Sunday, June 6, 2010

Is America Becoming Japan?

In the way of generals fighting the last war, the Federal Reserve and Treasury Department have resolutely printed and borrowed money in an effort to avoid another Depression. They may have succeeded, although as with all historical questions we won't know until after the fact. Economic growth has resumed. But we're not out of the woods, as last week's data reminded us. Employment growth, aside from temporary federal hiring for the census survey, has slowed to a trickle. Retail sales growth was disappointing. China is trying to throttle back its overheated real estate market. Hungary revealed its sovereign debt problems, adding a little fillip to the stew with a comment, subsequently withdrawn, about the possibility of restructuring. The BP oil spill, a dark, scythe-wielding, spectral presence, continued its death march into bayous, bays, and beaches, grinding down the economies of several states. We're at the beginning of the end of federal stimulus spending. With populism all the rage, this pipeline will run dry after currently authorized spending is completed. The Dow Jones Industrial Average is close to its low for the year.

The data suggests that the U.S. is at risk of the kind of stagnation that has bedeviled Japan since its stock market and real estate bubbles burst in 1989-90. Consumers are tight-fisted, banks won't lend, government deficits soar, and the economy grows fitfully at best. That describes Japan for the last two decades and it's starting to sound like America. With unemployment stubbornly high and the America's best export market, the Euro zone, seemingly turning into a nosedive, the prospects for future growth are guarded.

Tightness of bank credit to the real economy remains a central problem. Many smaller businesses have few borrowing options aside from banks. But banks large and small are haunted by bad real estate loans from the bubble years. They've kept these toxic assets inconspicuous, courtesy of a bank friendly, Congressionally coerced relaxation of accounting rules last year. But the continued flaccidity of the real estate market means that the toxic waste will have to be written down eventually, either when it's finally sold or when economic reality overwhelms overly chipper accounting rationalizations. The anticipation of those writedowns leads banks to hold their cash dear. Small businesses evoke thin, ragged Oliver Twist, begging for more porridge.

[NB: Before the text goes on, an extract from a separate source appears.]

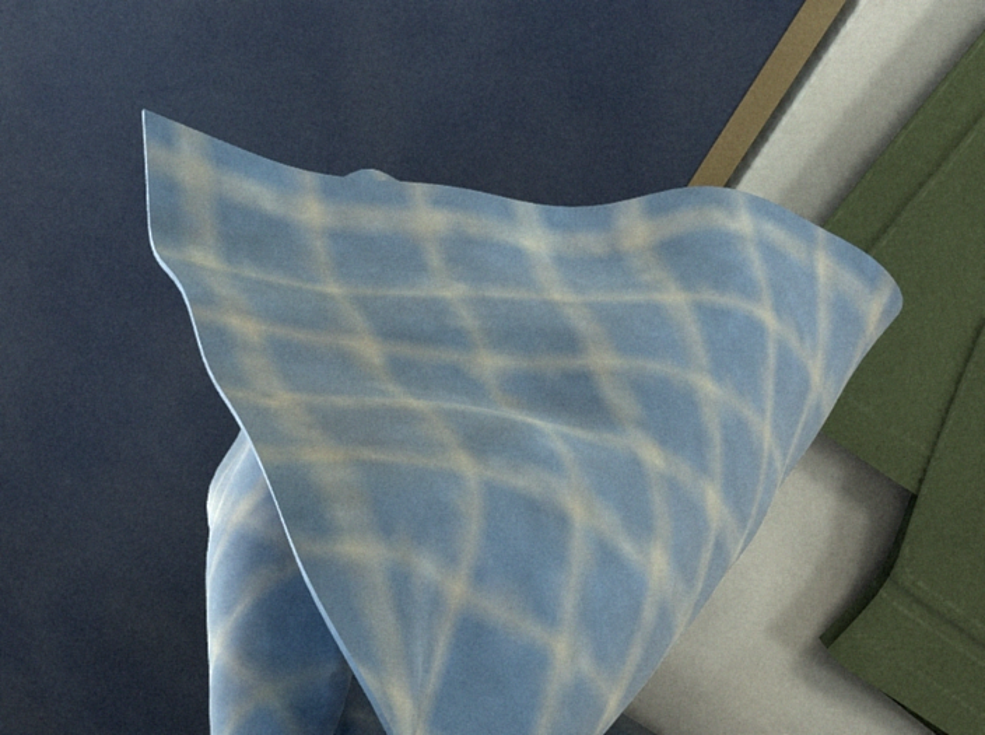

American banks seem to evoke Japan's zombie banks, which were insolvent but kept on life support by the Japanese government in order to maintain bad loans to failing businesses. America's banks might or might not be insolvent (the answer may differ when one applies economic reality as opposed to accepted accounting rules). They may be, in effect, funding bad loans by not foreclosing on many homes, which remain residences of defaulting borrowers. They hold piles of toxic real estate derivatives and wobbly commercial real estate loans. Now, they need to scrutinize the European portions of their portfolios and perhaps patronize the increasingly expensive credit default swap market for European obligations.

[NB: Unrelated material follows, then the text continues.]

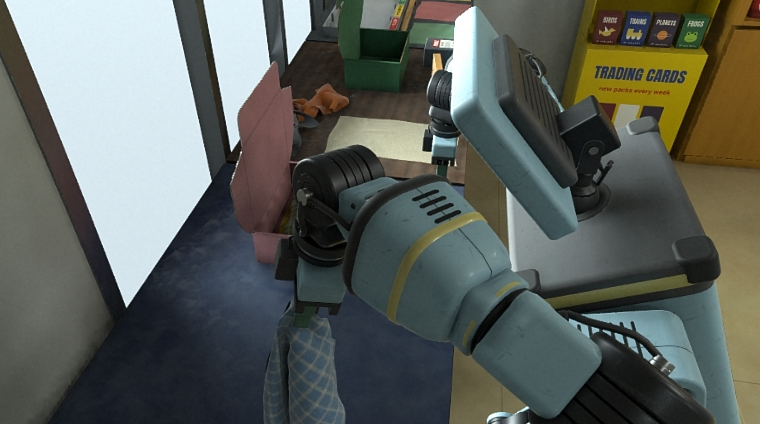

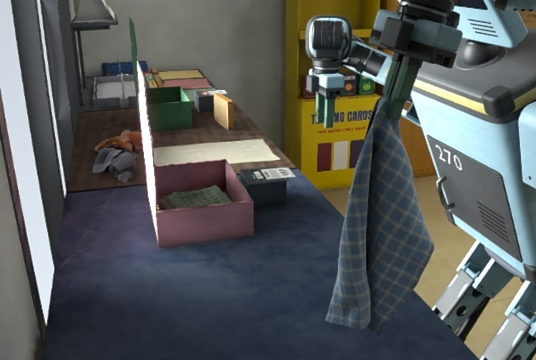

Despite massive government deficit spending and a zero interest rate policy, Japan's economy went nowhere for ten years after its credit crisis and then grew slowly if at all. The U.S. government, too, has relied on deficit spending and a zero interest rate policy. Few other ideas for economic revival seem to be on its agenda. Absent a sea change, it's hard to see how the U.S. economy won't sail into becalmed waters.